As Jeffrey Freedman puts it, “Pharma and medical industry itself is data rich, but insights poor.” His view is that the real shift is not the amount of information available, but the industry’s growing ability to extract usable insight and turn it into faster, more informed action.

Why the Industry Still Struggles to Connect the Dots

Massive streams of interaction data, research signals, physician engagement, patient behavior, and market feedback have existed for years, but without the appropriate tools, extracting useful meaning from them has been painfully slow. The data kept growing; the insight did not.

A major part of the problem is fragmentation. Freedman notes that pharmaceutical companies have historically operated across disconnected spreadsheets, regions, teams, and data sets, creating information loss and making global coordination difficult. He diagnoses it bluntly: when employees work off separate spreadsheets and siloed data, “stuff gets lost, right? Stuff isn’t integrated. You don’t know what is happening on the other side of the world.”

Freedman also pushes on a more controversial practice in pharma: the industry’s reliance on direct-to-consumer marketing. He argues that too much money still goes toward patient-facing advertising and not enough toward educating physicians. “I personally believe that a lot more budgets need to be spent on educating physicians,” he says. “We don’t want patients all the time coming to a doctor and saying, ‘I need a GLP-1.’ I want the doctor saying to a patient, ‘You have these issues, let’s talk about how to make you better.'” The bigger issue is not visibility alone, but whether the right medical education is reaching the right people in time to improve patient outcomes.

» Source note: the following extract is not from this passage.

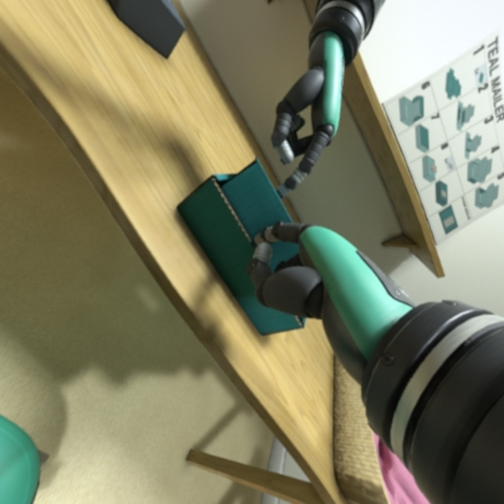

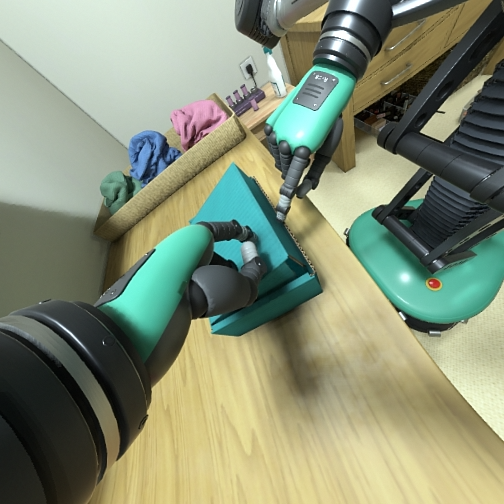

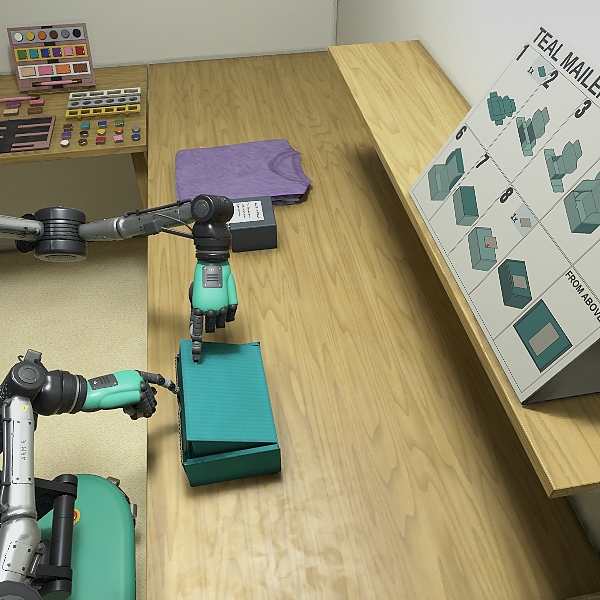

A Remedy for Pharma’s Insight Deficit

Freedman’s prescription is not more data, but better systems for converting data into action. “You have to know how to ask the right questions,” he says, arguing that AI becomes useful when it helps teams identify the proper physicians, key opinion leaders, institutions, and signals, before turning those findings into the next best action.

That same logic shapes how he sees the future of care. Freedman argues that better insight and faster communication can help move products from bench to bedside more quickly and more affordably, including therapies for rare diseases that were once too expensive to pursue. “We want the cost of medicine to go down,” he says. For him, better technology should reduce noise, accelerate learning, and help doctors make more informed decisions for the patients in front of them.

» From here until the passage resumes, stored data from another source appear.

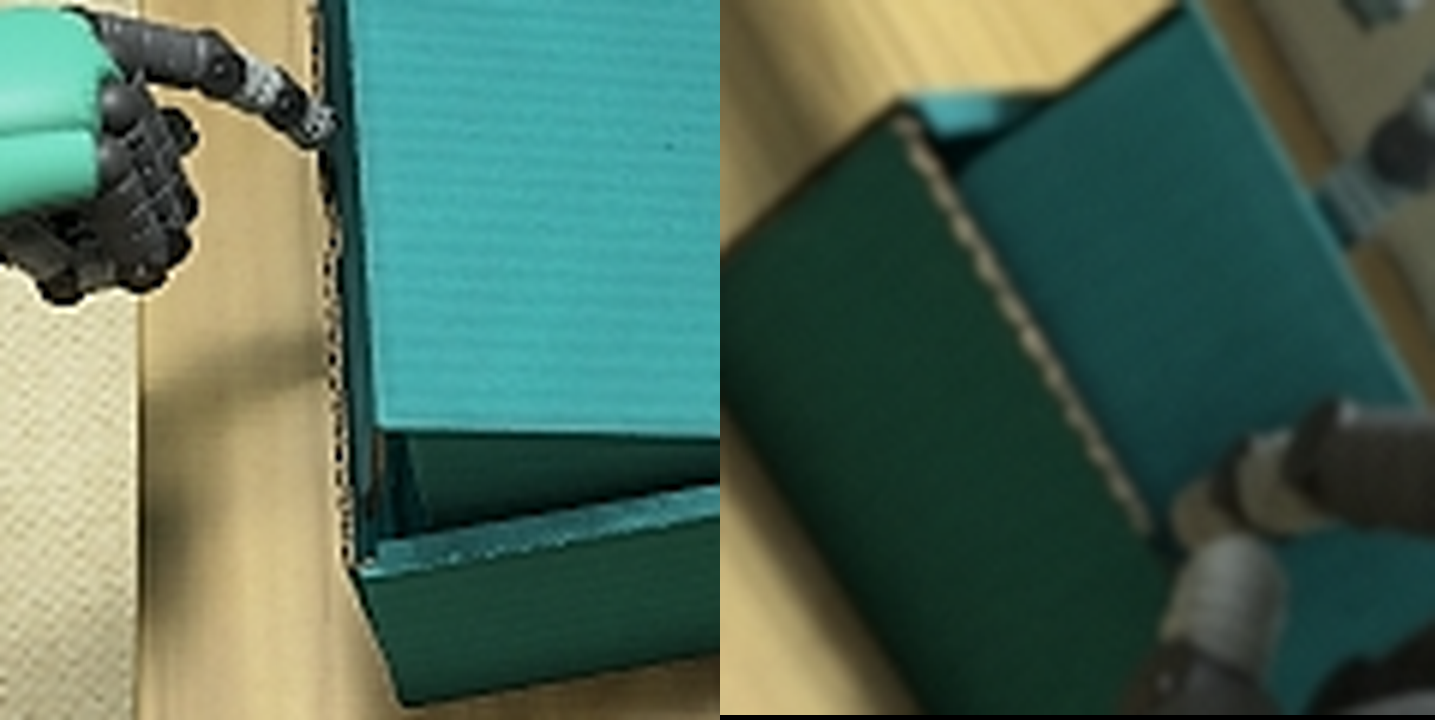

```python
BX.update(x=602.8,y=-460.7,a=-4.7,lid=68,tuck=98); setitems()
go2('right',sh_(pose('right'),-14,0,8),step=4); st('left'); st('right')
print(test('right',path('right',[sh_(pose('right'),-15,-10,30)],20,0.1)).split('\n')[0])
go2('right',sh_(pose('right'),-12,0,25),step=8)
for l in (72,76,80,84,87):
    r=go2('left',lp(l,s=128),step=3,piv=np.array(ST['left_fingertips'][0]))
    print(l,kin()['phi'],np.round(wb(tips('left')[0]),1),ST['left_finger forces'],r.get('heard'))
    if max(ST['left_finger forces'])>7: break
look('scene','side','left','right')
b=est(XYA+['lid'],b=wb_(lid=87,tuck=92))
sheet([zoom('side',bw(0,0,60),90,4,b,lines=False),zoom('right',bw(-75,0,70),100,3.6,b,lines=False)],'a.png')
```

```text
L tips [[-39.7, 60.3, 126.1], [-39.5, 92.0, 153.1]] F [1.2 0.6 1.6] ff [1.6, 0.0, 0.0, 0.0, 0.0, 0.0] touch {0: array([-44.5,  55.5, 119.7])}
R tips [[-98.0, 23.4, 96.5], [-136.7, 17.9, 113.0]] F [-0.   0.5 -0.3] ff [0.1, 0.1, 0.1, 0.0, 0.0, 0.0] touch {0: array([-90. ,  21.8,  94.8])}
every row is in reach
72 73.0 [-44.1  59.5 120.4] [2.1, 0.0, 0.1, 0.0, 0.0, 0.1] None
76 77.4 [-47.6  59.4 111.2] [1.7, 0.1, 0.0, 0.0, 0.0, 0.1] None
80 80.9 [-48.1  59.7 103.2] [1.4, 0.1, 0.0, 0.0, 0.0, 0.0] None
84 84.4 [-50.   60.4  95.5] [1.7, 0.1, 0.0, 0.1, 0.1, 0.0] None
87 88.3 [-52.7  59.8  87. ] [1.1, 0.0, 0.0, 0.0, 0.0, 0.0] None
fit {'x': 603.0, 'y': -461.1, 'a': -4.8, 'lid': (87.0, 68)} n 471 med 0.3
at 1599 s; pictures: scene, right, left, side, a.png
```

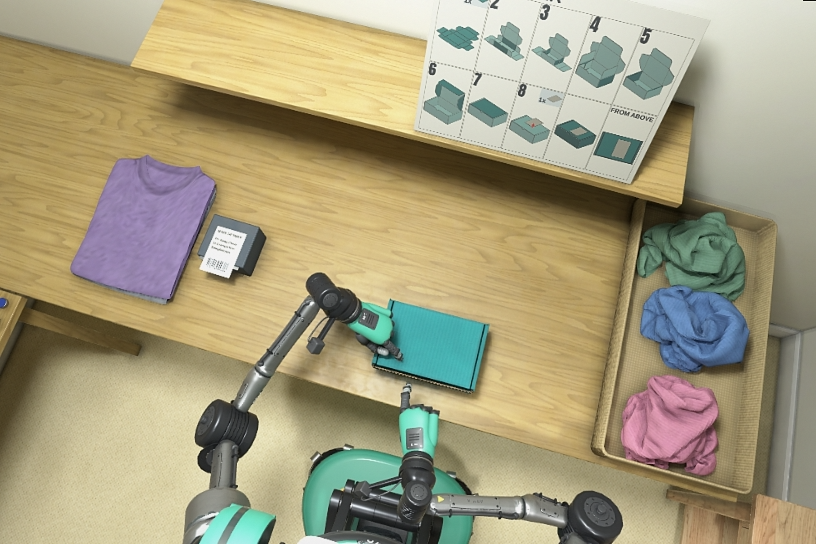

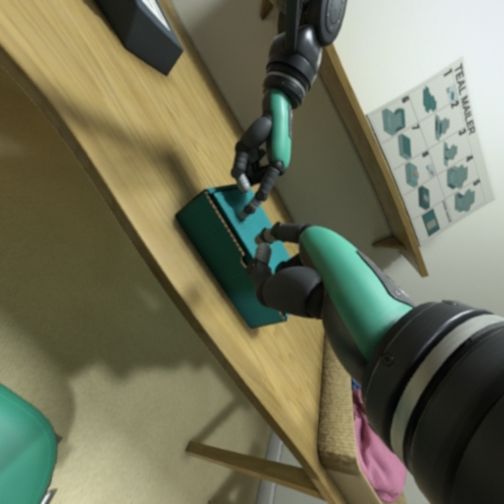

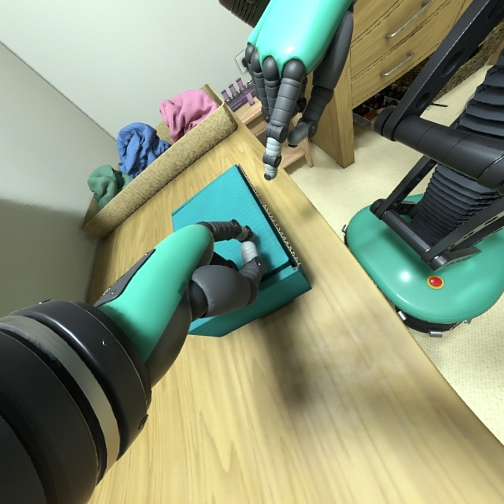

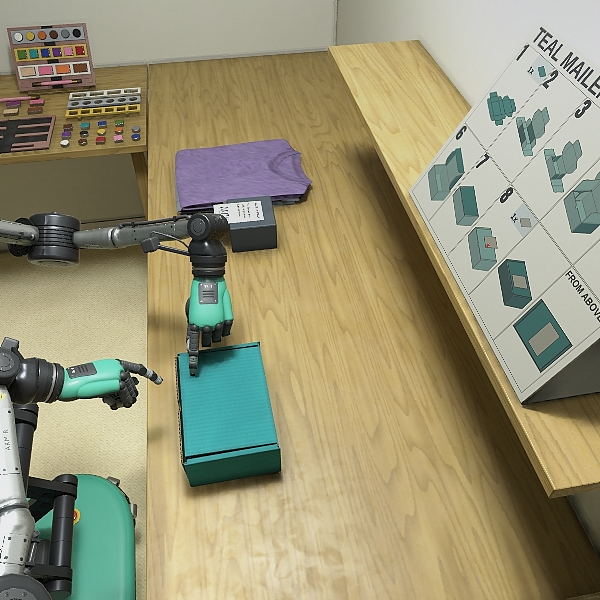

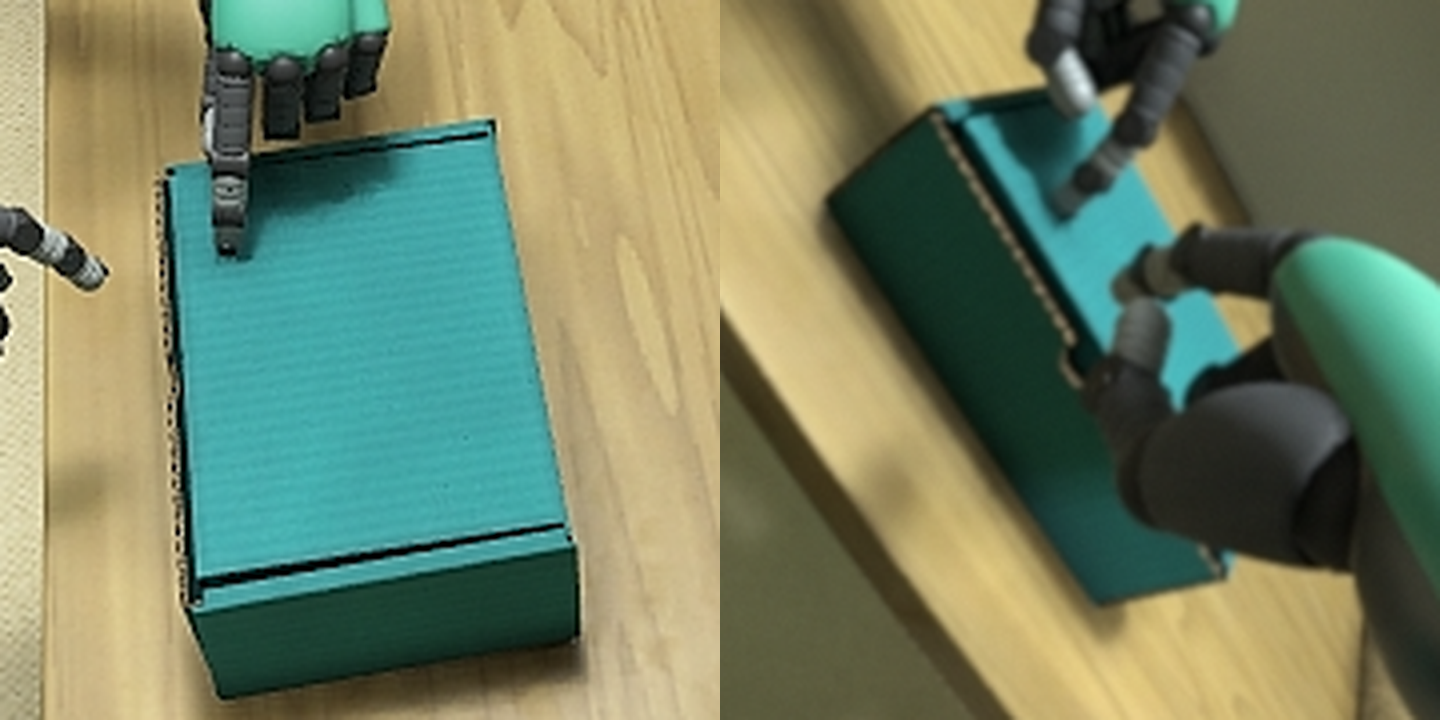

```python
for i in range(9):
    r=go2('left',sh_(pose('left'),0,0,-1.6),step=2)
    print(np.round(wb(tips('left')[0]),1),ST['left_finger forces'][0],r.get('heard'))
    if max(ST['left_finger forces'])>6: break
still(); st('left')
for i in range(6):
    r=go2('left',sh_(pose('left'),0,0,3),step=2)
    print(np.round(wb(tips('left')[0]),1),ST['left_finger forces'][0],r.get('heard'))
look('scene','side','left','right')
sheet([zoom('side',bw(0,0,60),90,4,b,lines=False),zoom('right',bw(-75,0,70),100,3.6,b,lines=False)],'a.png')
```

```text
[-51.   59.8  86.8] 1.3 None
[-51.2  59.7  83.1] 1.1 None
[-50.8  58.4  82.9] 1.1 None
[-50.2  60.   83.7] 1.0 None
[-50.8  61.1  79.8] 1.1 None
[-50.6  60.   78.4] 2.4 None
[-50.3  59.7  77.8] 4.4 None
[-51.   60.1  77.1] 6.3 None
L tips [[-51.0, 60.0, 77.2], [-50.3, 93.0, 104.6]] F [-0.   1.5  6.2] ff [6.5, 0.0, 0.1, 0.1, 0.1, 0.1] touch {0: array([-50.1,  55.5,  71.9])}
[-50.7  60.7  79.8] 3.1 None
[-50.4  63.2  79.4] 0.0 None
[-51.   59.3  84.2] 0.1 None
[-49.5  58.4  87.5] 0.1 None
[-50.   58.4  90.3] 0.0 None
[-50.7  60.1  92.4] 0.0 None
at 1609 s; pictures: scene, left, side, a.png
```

At Evolution Health Group, that vision shows up in the platforms his team is building. Freedman describes the company as an “insight generation company,” with tools designed to identify key opinion leaders, aggregate scattered brand and field data into a single source of truth and monitor digital conversations to help pharma understand what matters and who matters.

Through platforms like 360 Connects, 360 KOL, AIM, and its social-listening tools, the company is working to close the communication gap between brands, physicians, and patients. And, in Freedman’s view, that work starts with correcting a bigger misconception about the industry itself: “Pharma is not this big scary monster that’s put out there in the media. It’s a bunch of people that really care.”

To learn more about Disrupting Pharma Data: AI That Delivers Insight, Not Overload with Jeffrey Freedman, visit the website here.

Disruption Interruption is the podcast where you will hear from today’s biggest Industry Disruptors. Learn what motivated them to bring about innovation and how they overcame opposition to adoption.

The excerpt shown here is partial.